Royal Bank of Canada (TSX:RY)(NYSE:RY), the second-largest bank in Canada in terms of total assets, has posted a disappointing performance in 2015, falling over 7%, but I just added it to my watch list for three primary reasons. Let’s take a closer look at these reasons to determine if it belongs on your watch list too, or if you should take it one step further and initiate a position today.
1. Its record financial results in fiscal 2015 could support a higher stock price
On December 2, RBC released record earnings results for fiscal year ended on October 31, 2015. Here’s a summary of 10 of the most notable statistics from fiscal 2015 compared with fiscal 2014:
- Adjusted net income increased 8.6% to $9.92 billion
- Adjusted earnings per diluted share increased 9.4% to $6.66
- Total revenue increased 3.6% to $35.32 billion
- Net interest income increased 4.6% to $14.77 billion
- Non-interest income increased 2.8% to $20.55 billion
- Total assets increased 14.2% to $1.07 trillion
- Total deposits increased 13.5% to $697.23 billion
- Total loans, net of allowance for loan losses, increased 8.5% to $472.22 billion
- Total assets under management increased 9.1% to $498.4 billion
- Book value per share increased 17.3% to $39.51
2. It is a value play based on both current and forward valuations
At today’s levels, RBC’s stock trades at just 11.2 times fiscal 2015’s adjusted earnings per share of $6.66, only 10.8 times fiscal 2016’s estimated earnings per share of $6.88, and a mere 10.2 times fiscal 2017’s estimated earnings per share of $7.32, all of which are inexpensive compared with its five-year average price-to-earnings multiple of 12.8 and the industry average multiple of 12.9.
With the multiples above and its estimated 7% long-term earnings growth rate in mind, I think RBC’s stock could consistently trade at a fair multiple of at least 12.5, which would place its shares around $86 by the conclusion of fiscal 2016 and upwards of $91 by the conclusion of fiscal 2017, representing upside of more than 15% and 22%, respectively, from current levels.
3. It is home to one of the market’s best dividends
RBC pays a quarterly dividend of $0.79 per share, or $3.16 per share annually, which gives its stock a 4.25% yield at today’s levels.

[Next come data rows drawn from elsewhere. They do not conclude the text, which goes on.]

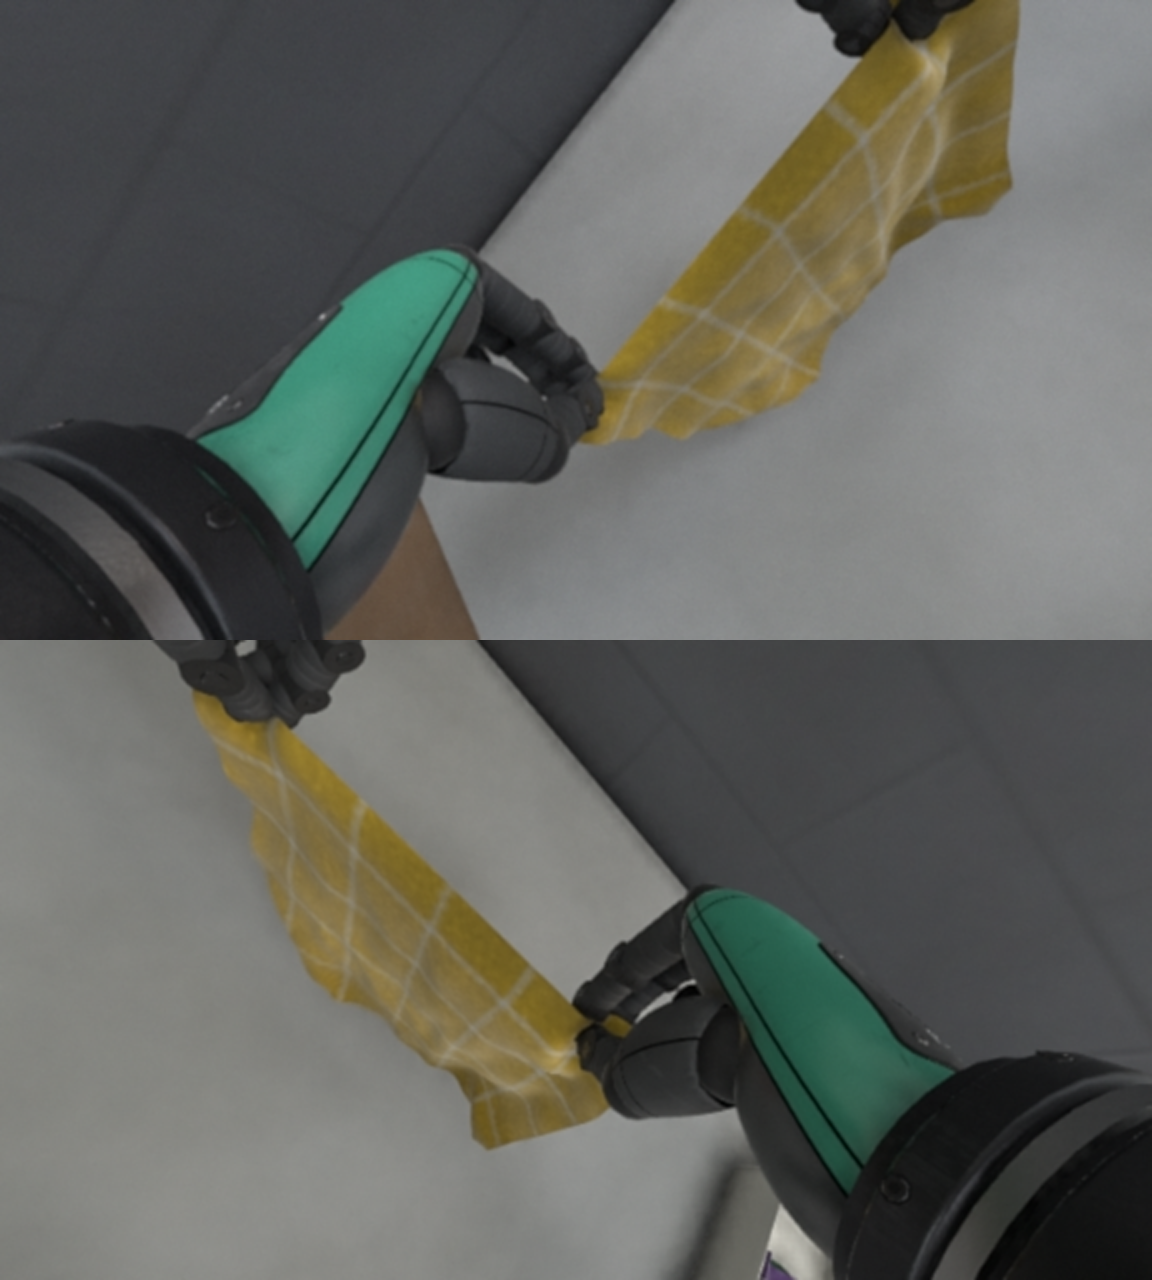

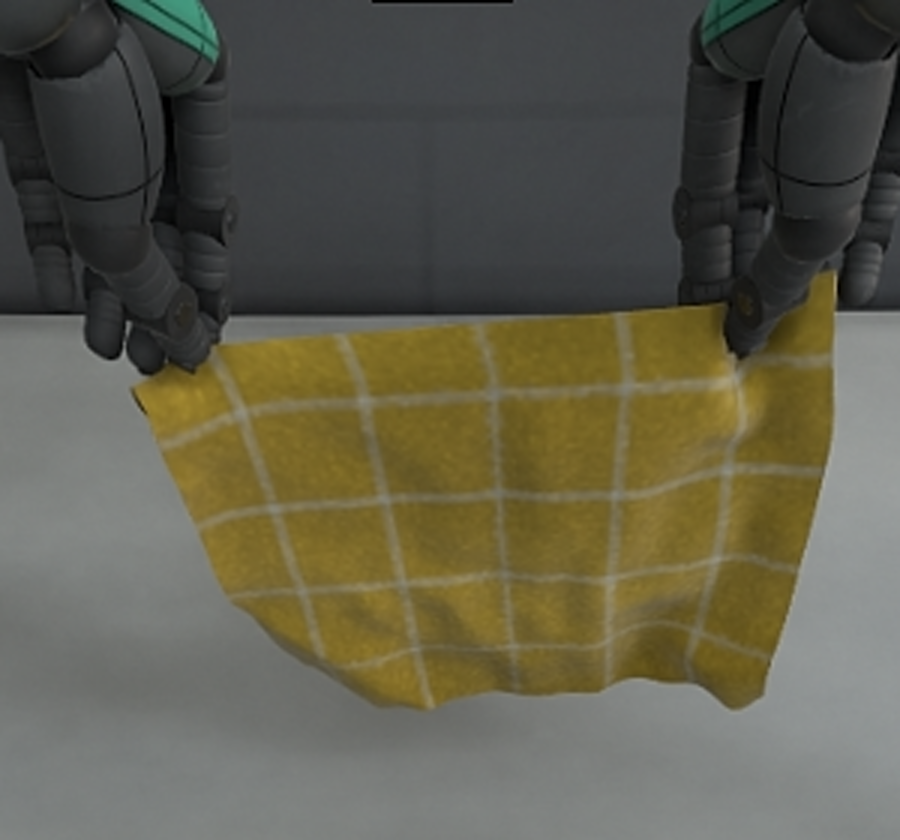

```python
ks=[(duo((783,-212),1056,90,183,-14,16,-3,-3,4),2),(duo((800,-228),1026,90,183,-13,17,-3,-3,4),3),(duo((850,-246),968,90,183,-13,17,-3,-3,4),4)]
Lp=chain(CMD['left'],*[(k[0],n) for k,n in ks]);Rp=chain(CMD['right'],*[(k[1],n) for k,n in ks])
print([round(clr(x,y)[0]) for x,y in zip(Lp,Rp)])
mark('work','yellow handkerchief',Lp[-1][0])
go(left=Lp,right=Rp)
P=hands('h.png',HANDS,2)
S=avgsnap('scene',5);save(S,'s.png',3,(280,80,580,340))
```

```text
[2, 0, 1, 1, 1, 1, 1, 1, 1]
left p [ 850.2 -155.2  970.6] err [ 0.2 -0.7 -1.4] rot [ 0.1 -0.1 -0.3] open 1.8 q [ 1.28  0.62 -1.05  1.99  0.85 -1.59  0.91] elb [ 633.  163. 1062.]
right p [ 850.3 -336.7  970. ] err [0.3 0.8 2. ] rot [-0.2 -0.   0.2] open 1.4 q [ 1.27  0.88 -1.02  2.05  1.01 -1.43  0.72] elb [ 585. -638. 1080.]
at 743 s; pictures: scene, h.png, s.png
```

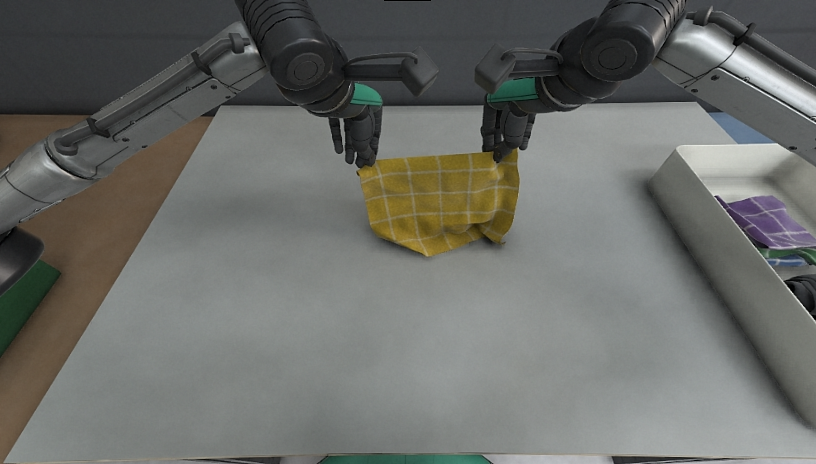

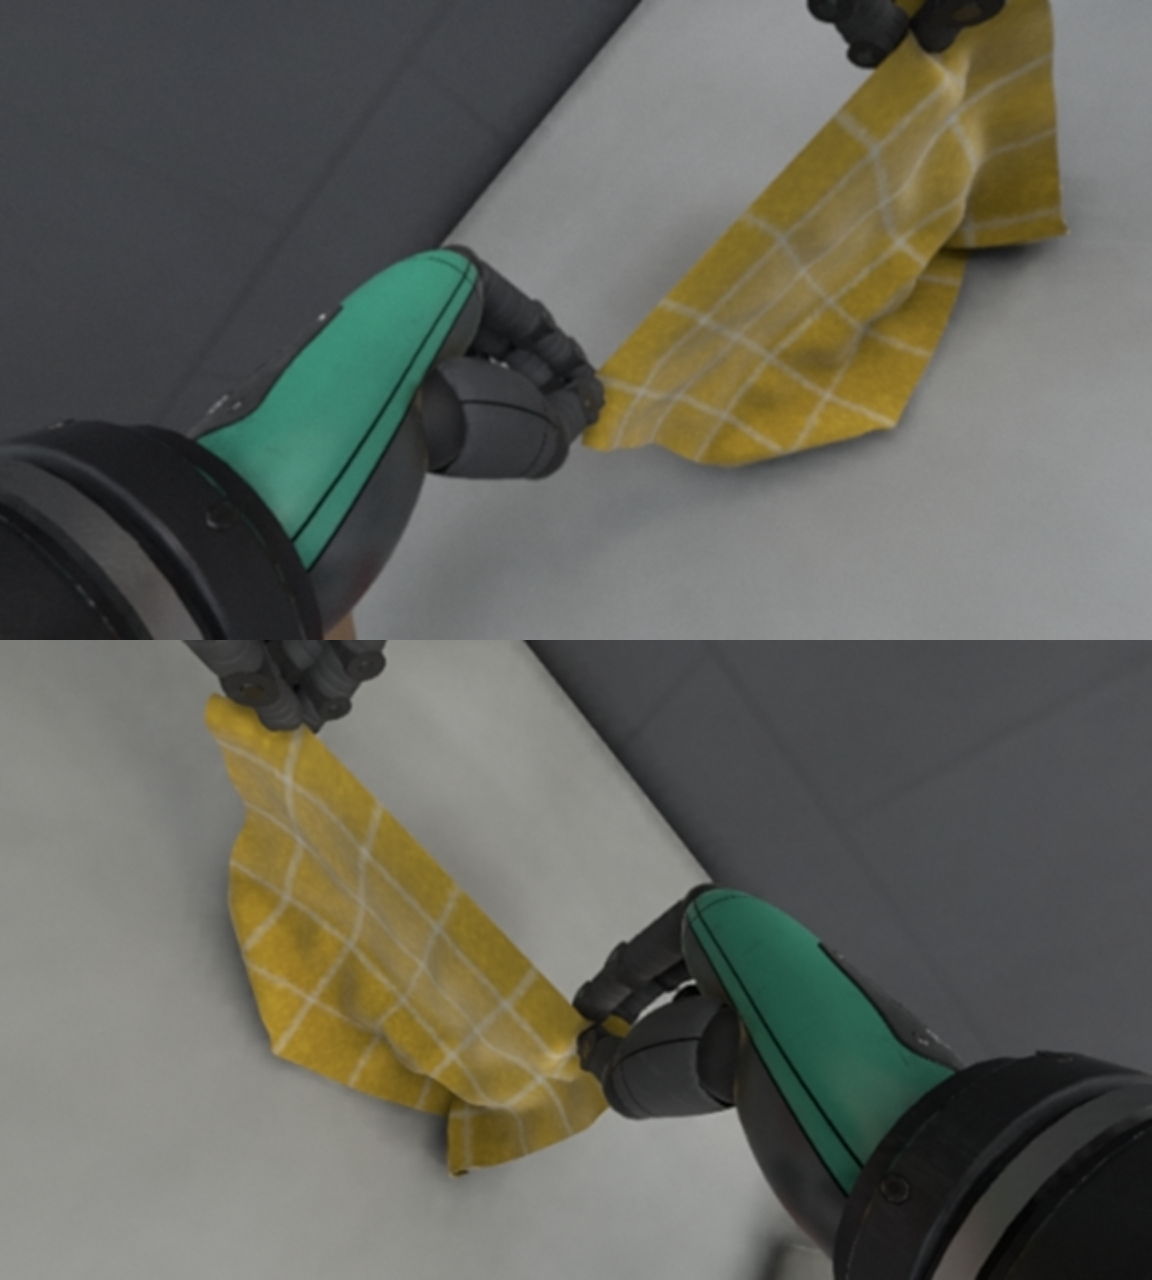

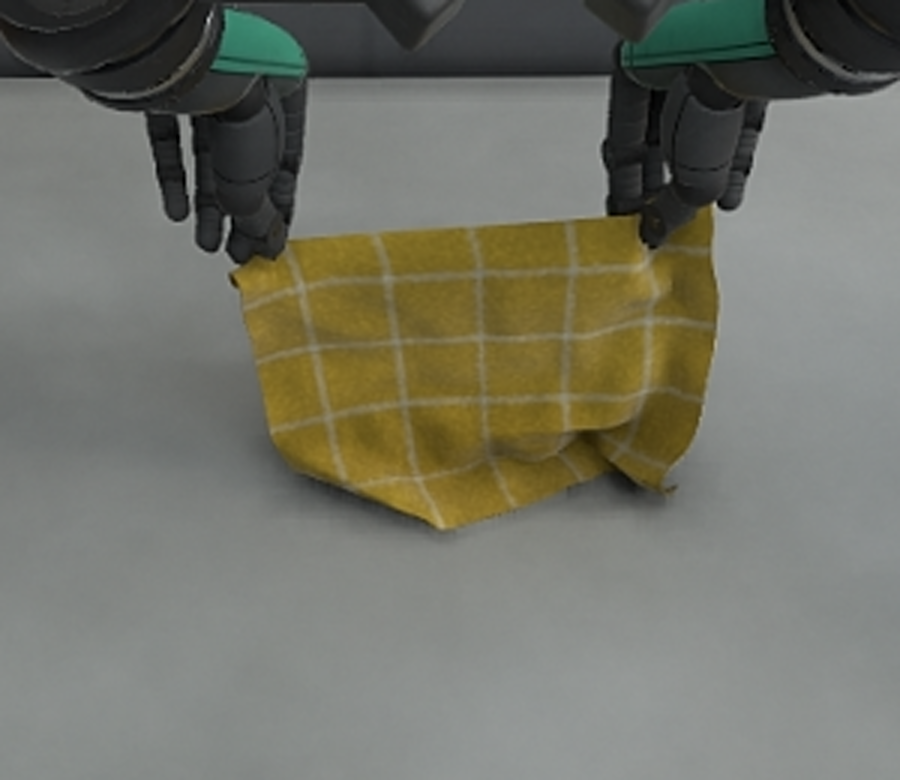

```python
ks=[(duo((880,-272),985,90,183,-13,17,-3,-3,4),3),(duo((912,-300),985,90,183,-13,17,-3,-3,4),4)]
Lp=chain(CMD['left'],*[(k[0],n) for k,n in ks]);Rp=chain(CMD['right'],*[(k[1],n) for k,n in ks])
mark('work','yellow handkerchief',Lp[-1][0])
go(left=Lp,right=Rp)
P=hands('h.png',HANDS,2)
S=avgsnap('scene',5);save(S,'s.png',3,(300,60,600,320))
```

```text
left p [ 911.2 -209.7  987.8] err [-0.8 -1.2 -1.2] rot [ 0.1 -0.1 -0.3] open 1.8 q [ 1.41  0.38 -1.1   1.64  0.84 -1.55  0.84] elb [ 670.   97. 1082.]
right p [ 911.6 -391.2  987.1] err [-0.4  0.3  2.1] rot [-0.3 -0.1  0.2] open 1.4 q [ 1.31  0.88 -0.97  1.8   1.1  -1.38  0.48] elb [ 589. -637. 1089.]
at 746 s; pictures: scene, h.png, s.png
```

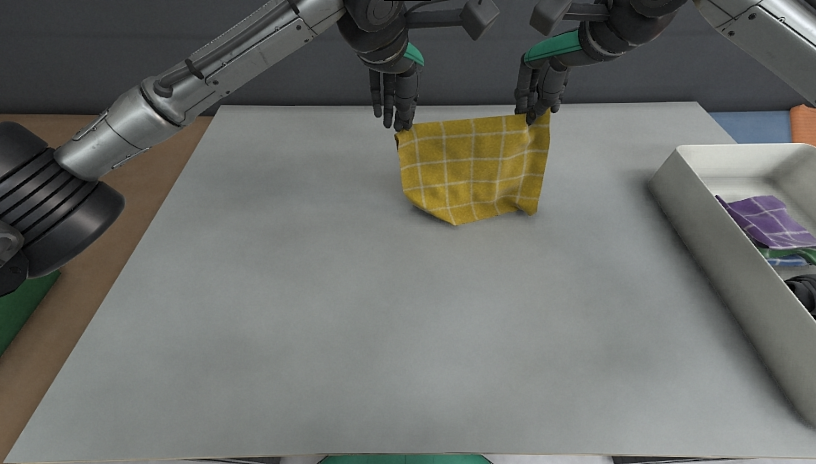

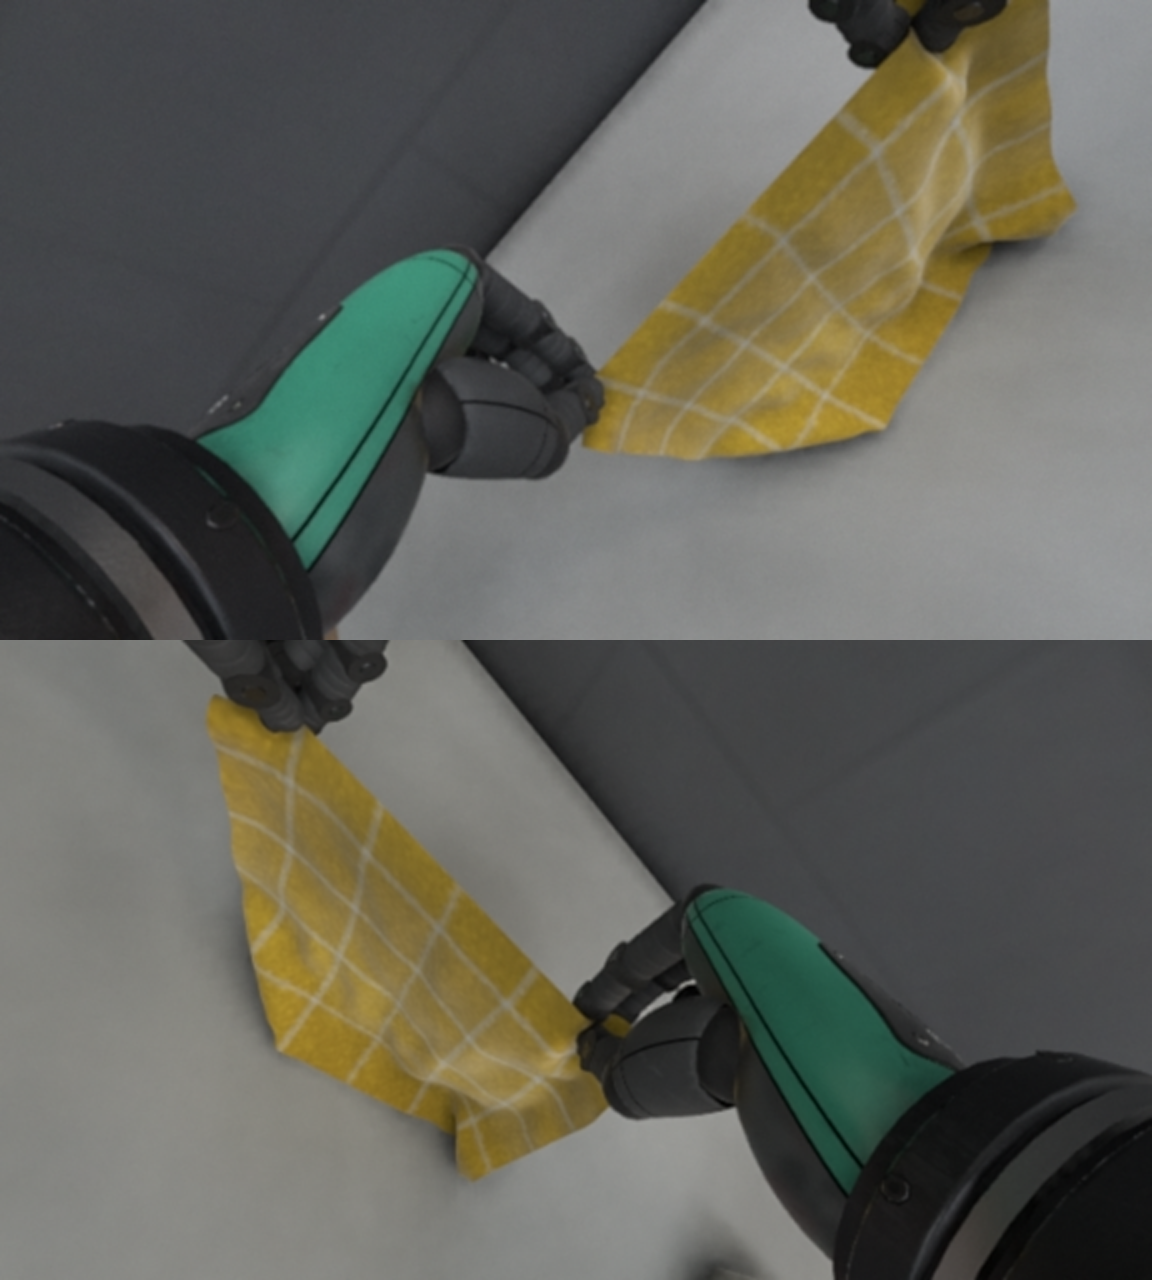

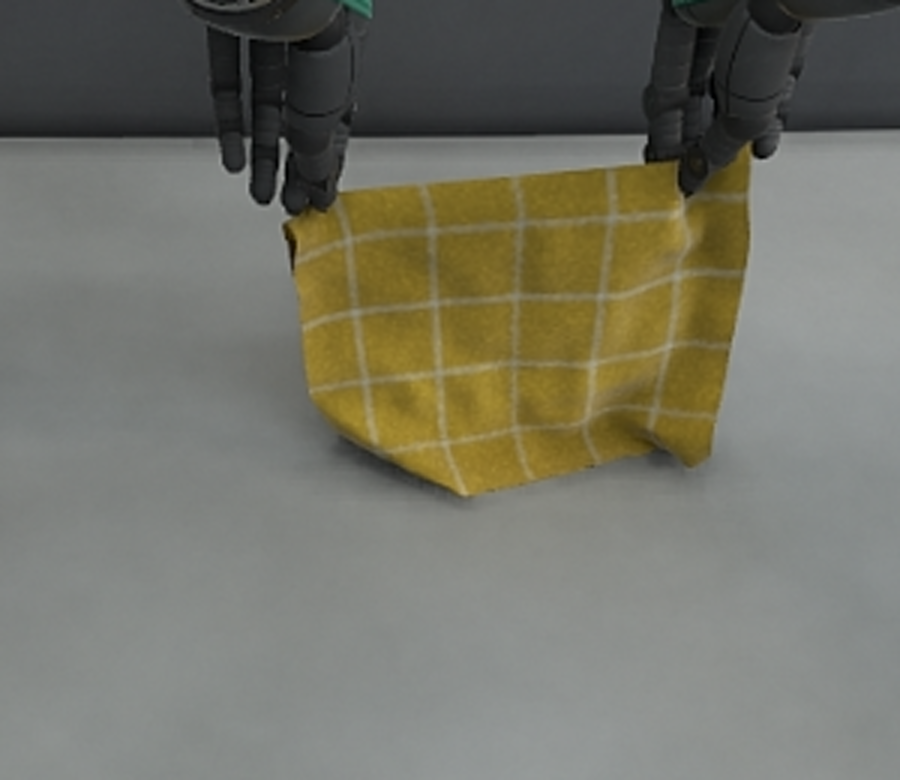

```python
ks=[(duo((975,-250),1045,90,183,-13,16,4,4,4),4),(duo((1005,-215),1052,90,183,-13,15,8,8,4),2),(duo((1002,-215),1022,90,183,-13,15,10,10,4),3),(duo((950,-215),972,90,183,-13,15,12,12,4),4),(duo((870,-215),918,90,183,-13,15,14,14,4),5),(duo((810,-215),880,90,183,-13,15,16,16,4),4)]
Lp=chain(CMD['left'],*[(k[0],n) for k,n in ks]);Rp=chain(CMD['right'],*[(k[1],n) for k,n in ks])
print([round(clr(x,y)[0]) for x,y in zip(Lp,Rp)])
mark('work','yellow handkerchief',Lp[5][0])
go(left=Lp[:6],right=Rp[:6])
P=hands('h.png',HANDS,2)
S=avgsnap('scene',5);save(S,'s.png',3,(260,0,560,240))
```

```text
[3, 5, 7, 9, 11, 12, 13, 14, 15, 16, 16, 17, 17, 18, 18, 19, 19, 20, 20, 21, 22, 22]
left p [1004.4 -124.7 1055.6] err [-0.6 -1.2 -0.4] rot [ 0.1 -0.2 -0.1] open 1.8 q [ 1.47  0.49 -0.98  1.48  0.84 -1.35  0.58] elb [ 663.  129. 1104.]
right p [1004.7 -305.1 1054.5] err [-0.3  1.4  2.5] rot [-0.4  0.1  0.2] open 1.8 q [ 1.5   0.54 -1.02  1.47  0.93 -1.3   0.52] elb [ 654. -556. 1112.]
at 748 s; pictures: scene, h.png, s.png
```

It is also very important to make two notes. First, RBC has increased its annual dividend payment for five consecutive years, and it is currently on pace for 2016 to mark the sixth consecutive year with an increase. Second, the company has a target dividend-payout-ratio range of 40-50% of net income, so its consistent growth should allow this streak to continue for the next several years.
Does RBC belong on your watch list or in your portfolio?
Royal Bank of Canada represents one of the best long-term investment opportunities in the market, so all Foolish investors should add it to their watch lists today and consider initiating positions in the very near future.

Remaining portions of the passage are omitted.